But the context of Barfield’s testimony at the hearing was that business might be paying more in taxes in terms of a gross figure and business might actually be paying more in taxes in relation to poor people, but a simpler, easier tax code with no income taxes included will grow the economy and make for richer businesses, and over time that would mean businesses would pay more taxes as a result. Barfield was also trying to respond to the left-wing Astroturf move put on by a couple of out-of-state-funded Alinskyite organizations (PICO and IAF) by which a group of clergymen were trotted out to decry the loss of the state’s income tax as an attack on the poor, and he opened himself up to the wrath of the business community by trying to claim the poor aren’t going to get cooked by this plan and if anybody gets cooked it’s business.

I haven’t talked to Juneau specifically about this, so I can’t say for certain that his statement was an overreaction to a T-P quote. He’s a lot more sophisticated political observer than that. What might be a lot more to the point would be that he saw the air coming out of the tax plan and decided that a statement of principle – LABI will never agree to higher taxes on business – would be a good thing to do as a shot across Jindal’s bow. In other words, Juneau wanted to remind the governor that he has no shot at passing the tax swap plan without LABI’s help, and he needs to act accordingly.

Juneau’s missive was bad enough. But when Barfield came out Friday with an updated figure for what the sales tax rate would need to be for the plan to achieve revenue neutrality, and in a flash the state sales tax rate was going to move from 5.88 percent to 6.25 percent, all hell broke loose.

The most glaring example of the support for the plan taking a bath was a pair of Q&A interviews the T-P’s James Varney did with Sen. Conrad Appel on Thursday and Friday. At 5.88 percent, Appel was a strong supporter of the plan. But at 6.25 percent, Appel was, shall we say, irritated.

And now, it’s almost impossible to get this plan out of House Ways and Means. Robideaux knows this, and until something is done about it you can bet it won’t move. The Peanut Gallery is replete with rumor-mongering that Jindal is trying to sack Robideaux off the Ways and Means chairmanship, but we haven’t been able to get any confirmation of that being true. In fact, a member of that committee I talked to said not only hadn’t he heard anything of the sort from a credible source but that he would be shocked if it had any validity.

Even so, the plan can’t go anywhere as is. It’s going to need to be rethought.

Here are a few ideas on how to push this thing forward…

1. Scrape at the edges. Louisiana’s corporate franchise tax is a joke. It produced something on the order of $300,000 last year. That was it. A tax which produces $300,000 a year is not worth having. Kill it. And while you’re at it, kill the corporate income tax.

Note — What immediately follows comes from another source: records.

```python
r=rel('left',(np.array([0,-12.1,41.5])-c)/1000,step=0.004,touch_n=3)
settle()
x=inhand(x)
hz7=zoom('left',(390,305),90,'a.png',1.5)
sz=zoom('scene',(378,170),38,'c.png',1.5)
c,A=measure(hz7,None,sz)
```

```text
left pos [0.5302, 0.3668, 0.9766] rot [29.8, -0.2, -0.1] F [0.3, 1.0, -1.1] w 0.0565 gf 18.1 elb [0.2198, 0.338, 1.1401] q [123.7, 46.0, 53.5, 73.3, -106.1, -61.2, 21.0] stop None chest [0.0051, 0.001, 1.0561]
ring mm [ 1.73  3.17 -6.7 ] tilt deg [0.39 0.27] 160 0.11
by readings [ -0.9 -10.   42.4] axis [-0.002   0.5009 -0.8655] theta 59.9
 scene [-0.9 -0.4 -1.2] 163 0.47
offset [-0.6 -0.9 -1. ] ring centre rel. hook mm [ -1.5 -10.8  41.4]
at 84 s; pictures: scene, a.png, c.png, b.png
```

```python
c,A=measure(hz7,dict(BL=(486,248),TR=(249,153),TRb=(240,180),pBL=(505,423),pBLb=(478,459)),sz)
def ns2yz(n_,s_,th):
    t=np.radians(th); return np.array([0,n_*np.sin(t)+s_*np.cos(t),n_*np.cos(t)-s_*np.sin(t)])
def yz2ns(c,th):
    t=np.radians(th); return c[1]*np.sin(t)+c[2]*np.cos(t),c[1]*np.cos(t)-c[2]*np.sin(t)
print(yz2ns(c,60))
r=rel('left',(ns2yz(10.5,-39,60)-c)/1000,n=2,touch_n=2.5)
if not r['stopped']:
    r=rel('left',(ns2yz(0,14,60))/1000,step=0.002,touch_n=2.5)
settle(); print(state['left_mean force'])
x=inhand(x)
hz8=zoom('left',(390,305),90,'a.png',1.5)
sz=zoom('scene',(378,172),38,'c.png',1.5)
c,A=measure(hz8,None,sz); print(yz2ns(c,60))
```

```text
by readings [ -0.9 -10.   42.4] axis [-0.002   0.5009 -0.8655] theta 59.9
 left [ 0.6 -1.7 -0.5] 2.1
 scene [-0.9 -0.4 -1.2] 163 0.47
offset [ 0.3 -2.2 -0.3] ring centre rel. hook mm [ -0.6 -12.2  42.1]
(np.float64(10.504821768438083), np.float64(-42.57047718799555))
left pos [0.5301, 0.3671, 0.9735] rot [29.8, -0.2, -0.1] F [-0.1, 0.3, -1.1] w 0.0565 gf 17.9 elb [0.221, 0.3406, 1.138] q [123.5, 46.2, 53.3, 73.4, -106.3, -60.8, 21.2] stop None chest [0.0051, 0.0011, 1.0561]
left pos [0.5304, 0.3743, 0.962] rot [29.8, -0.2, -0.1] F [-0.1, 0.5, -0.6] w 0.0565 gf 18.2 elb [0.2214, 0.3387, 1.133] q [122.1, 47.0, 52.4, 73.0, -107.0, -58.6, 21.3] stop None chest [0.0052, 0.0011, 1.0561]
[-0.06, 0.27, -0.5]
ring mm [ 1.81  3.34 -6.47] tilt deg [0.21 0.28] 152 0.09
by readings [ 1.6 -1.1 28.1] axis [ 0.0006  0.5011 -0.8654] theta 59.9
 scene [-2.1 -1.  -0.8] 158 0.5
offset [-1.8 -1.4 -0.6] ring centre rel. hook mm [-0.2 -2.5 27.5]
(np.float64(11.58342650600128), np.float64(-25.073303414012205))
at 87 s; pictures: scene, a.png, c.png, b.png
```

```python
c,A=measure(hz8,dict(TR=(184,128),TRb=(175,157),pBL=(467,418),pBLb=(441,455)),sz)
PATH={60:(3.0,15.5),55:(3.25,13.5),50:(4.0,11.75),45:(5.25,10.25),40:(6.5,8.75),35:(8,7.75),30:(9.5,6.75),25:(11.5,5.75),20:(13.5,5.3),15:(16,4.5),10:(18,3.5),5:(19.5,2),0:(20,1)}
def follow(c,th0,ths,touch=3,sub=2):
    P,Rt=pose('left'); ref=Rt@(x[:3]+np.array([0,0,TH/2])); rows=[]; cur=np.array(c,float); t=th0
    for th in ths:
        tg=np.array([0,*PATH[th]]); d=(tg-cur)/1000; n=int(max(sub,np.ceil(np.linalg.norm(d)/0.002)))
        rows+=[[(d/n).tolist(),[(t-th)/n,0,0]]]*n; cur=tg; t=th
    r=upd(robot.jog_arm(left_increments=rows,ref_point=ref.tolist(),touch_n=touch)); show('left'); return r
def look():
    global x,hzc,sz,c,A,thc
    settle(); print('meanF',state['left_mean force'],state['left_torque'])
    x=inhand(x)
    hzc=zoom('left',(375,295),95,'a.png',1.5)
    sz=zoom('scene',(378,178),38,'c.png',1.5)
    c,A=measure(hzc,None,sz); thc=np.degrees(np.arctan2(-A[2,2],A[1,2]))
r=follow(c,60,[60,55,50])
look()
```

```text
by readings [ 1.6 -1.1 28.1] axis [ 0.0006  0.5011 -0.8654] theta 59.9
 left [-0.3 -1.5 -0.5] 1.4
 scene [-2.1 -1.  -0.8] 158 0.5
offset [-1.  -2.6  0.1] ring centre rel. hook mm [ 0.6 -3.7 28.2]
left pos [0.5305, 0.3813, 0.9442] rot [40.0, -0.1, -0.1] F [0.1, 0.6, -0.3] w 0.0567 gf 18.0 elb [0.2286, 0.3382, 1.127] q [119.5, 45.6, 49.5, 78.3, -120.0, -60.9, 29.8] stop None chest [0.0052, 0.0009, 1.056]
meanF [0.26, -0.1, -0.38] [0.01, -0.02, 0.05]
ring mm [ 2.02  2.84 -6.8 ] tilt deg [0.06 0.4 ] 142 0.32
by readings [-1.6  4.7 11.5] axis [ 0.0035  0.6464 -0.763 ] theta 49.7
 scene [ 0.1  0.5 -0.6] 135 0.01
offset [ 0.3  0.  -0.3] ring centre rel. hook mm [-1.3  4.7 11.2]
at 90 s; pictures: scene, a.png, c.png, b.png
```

That thing used to be a rainmaker; in 2007-08 it brought in more than $700 million. Now? More like $200 million. You could replace that revenue with a cigarette tax increase, and not even a cigarette tax increase that would be punitive in comparison with other states.

If that’s all you can do, it’s still a win. And it’s easy to pass.

2. Incentivize growth by buying some rich people. No, not economic growth per se. Population growth. Wanna bring in some net migration to the state? It’s not that hard. Pass a bill saying that anybody who moves their domicile to Louisiana and buys real property is exempt from state income tax. Period.

This idea costs you basically nothing. It gives income tax breaks to people who don’t pay income tax in Louisiana now, or at most pay a small amount (there might be people who do business here and thus make income here, but live out of state) – you might give up a little revenue in exchange for having them move into the state and pay property and sales taxes on a regular basis. And an influx of people who can buy property makes for an increase in the economy pretty much every time.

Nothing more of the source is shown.